Posts Tagged ‘helen blatz’

Acute Angina. And Other Adorable Ailments.

Tuesday, February 17th, 2009

By Helen Blatz

I turned sixty last week. My kids threw me a party with a cake, streamers, sparkling wine, the whole shebang. Until then I’d never witnessed a cake with sixty candles on it. Once they were lighted, I’m certain you could see my backyard from space. Of course I was obliged to blow them out. “Come on, honey, it’s not the last blow job you’ll give tonight!” My horny husband of fifteen years shouted. He has poor hearing and no shame. He continuously brags about our sex life and has no qualms about sharing our more amorous adventures with just about anyone. Ever since we installed that hanging basket in the bedroom, I’ve noticed that the mailman looks at me differently.

Old age is a cold-hearted bitch with a 14-inch strap on.

That’s how I feel though I must confess the metaphor is borrowed from the TV show Dexter. Now that I’m a sexagenarian (an apt label for anyone over fifty with a wicker sex chair suspended from the ceiling of their boudoir) original thought is a thing of the past. It’s as if all synaptic activity has migrated south to my lower intestines, transforming itself into pulsing waves of flatulence along the way. If I had my druthers, I would have blown out my birthday candles with a mighty gust from the old caboose. But I have my position on the church membership committee to consider.

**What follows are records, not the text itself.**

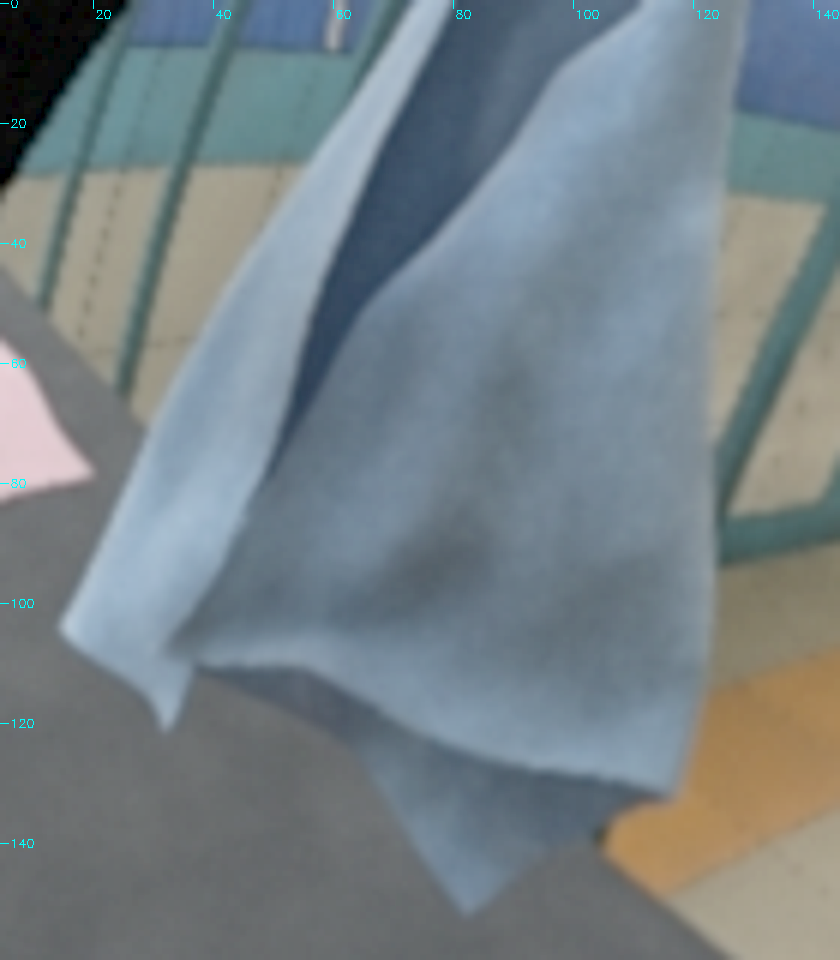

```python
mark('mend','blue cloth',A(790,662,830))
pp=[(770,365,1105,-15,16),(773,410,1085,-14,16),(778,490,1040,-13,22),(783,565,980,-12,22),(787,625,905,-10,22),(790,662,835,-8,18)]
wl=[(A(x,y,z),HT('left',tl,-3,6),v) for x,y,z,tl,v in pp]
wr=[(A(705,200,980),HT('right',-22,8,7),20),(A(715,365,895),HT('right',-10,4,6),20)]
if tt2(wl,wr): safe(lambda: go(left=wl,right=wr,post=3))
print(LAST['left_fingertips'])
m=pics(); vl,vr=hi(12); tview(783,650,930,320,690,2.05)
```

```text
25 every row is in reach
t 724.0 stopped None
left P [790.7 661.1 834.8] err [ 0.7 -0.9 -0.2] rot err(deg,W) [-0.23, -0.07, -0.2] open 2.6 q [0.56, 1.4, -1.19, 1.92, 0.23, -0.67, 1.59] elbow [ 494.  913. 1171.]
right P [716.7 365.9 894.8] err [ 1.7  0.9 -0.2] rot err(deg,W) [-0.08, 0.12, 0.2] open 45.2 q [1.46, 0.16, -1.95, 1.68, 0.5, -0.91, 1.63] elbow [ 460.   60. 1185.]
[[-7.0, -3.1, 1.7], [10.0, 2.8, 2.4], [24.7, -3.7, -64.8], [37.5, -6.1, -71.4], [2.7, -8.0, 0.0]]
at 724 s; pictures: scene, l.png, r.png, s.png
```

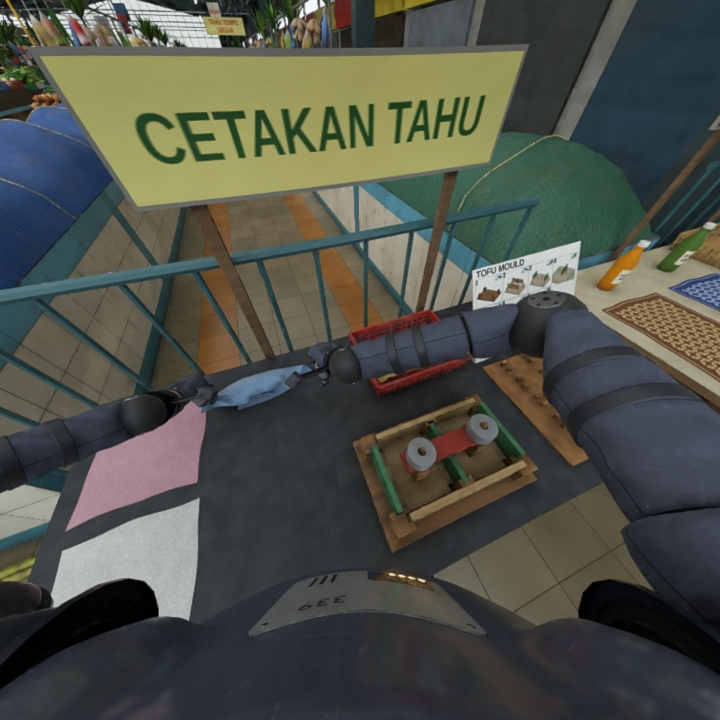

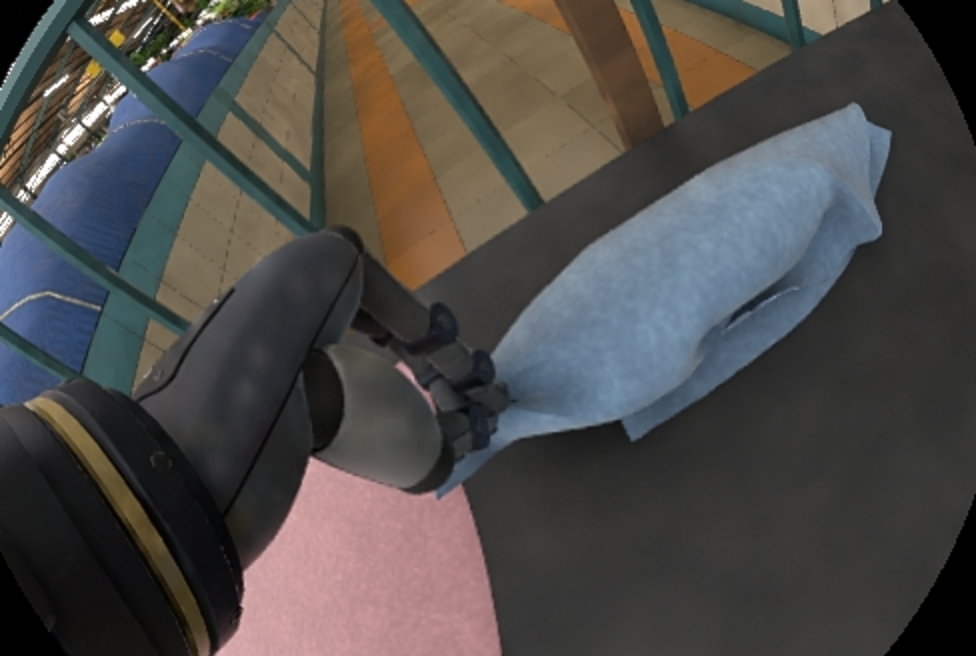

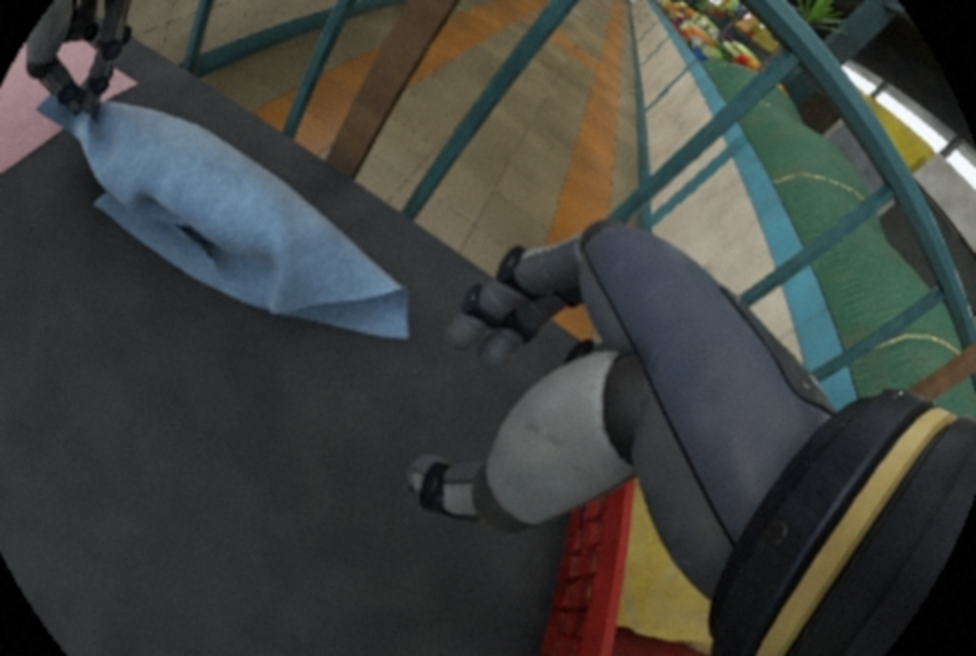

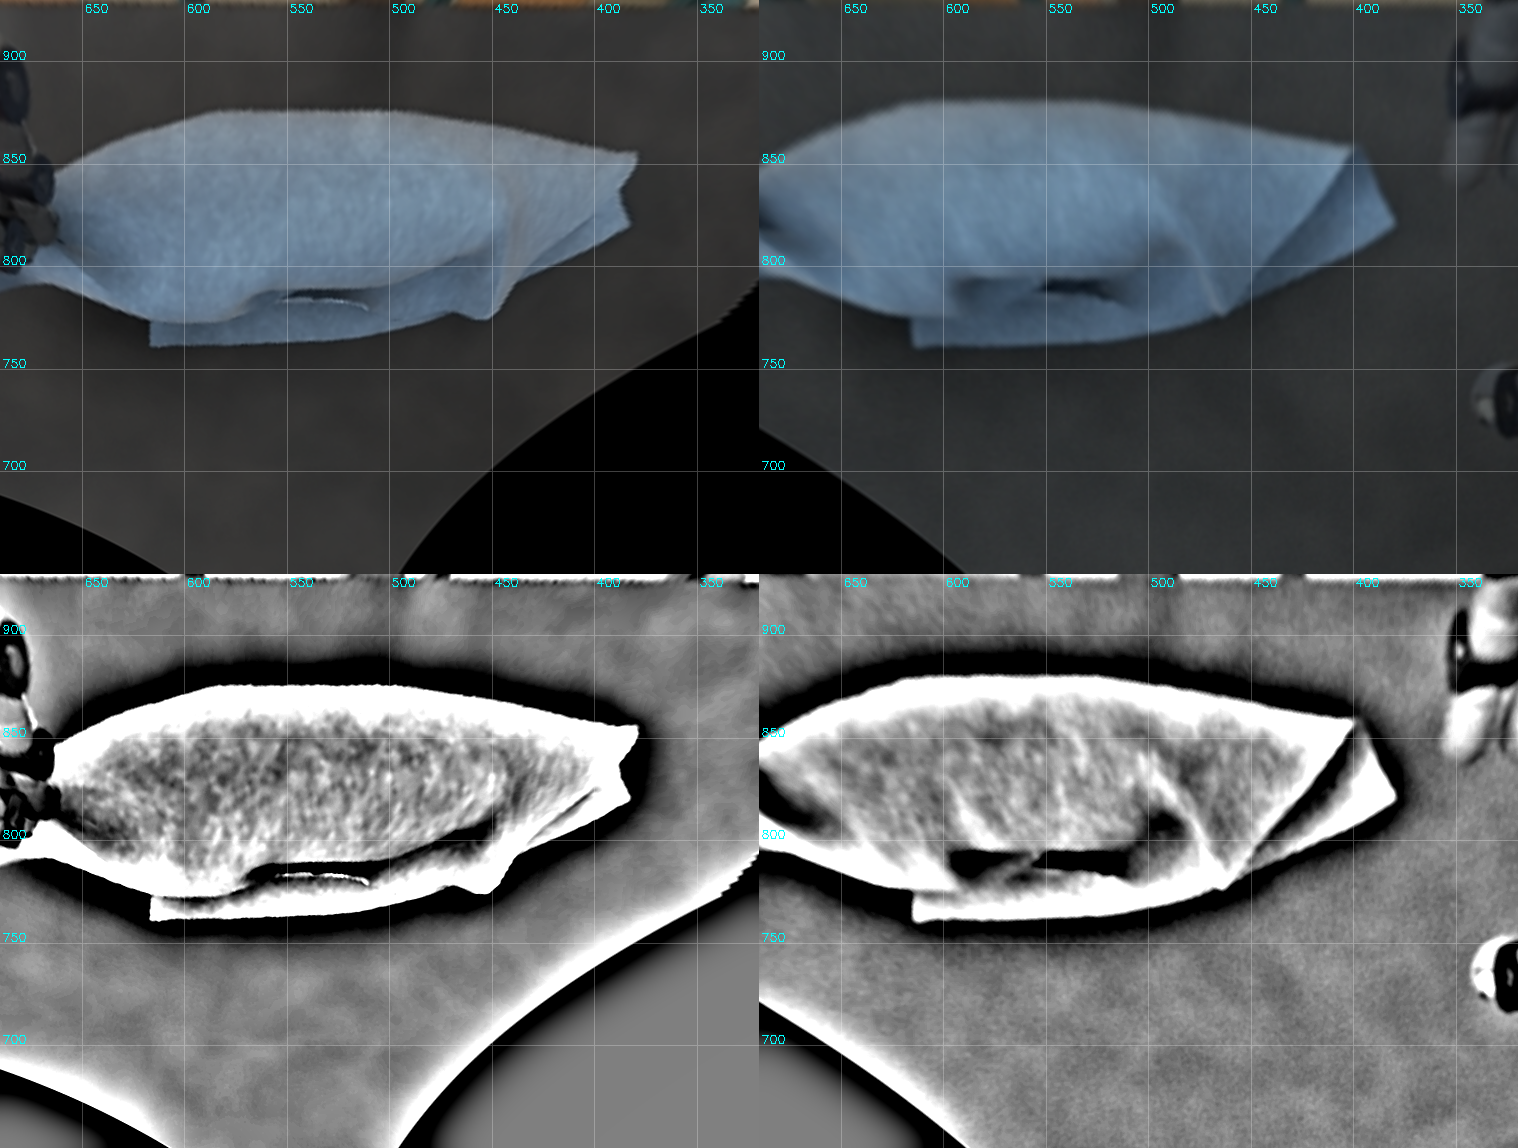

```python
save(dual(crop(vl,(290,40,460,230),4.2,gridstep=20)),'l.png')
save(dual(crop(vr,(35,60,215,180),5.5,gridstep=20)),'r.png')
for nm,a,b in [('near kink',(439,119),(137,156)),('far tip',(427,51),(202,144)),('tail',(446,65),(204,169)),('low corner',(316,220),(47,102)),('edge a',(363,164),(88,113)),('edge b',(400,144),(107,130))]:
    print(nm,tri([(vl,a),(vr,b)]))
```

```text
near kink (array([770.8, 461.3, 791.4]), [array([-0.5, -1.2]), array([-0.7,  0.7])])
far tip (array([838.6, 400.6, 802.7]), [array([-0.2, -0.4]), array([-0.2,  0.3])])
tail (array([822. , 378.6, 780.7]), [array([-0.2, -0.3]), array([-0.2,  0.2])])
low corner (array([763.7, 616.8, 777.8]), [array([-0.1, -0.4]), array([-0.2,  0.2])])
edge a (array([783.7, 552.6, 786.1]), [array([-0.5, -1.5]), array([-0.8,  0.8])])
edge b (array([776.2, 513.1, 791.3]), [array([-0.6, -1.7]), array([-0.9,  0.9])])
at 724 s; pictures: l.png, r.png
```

I must say, although the numbers six and zero together scare the hell out of me, my health is no source of worry these days. I feel great and plan to live for another sixty years at least. Sadly, this is not the case for some of my pals in book club. They’ve started dropping like thongs at a Viagra convention. My first husband’s cousin, Betsy (a.k.a. gay fat Betts according to my oldest son), read her last Oprah book a couple of months ago. She cashed it in shortly after scarfing down a bear claw from the food court in Macy’s basement. Apparently she had stopped taking her insulin during the Clinton administration while continuing to satiate her life-long sweet tooth with assorted treats from department store bakeries. Ketoascidosis is what it’s called. That’s when the body has too much sugar hanging around because the pancreas is no longer converting it into energy. This sends the system into shock and shuts down pretty much every life-sustaining organ. The person slips into a coma and eventually dies. Diabetes is a cold-hearted bitch with spurs and a bullwhip.

Fred, my first husband, died under the grip of acute angina. Trust me, there was nothing cute about it, though the paramedic who tried to revive him had an adorable cleft in his chin. I’m not going to go into the details of watching your sole lover of twenty-three years hit the floor like a stone but needless to say that appalling image will remain embedded in my psyche for an eternity, or until the day I finally leave this ghastly planet and head to that big bakery in the sky – where presumably Betsy will be waiting, Oprah book and bear claw in hand.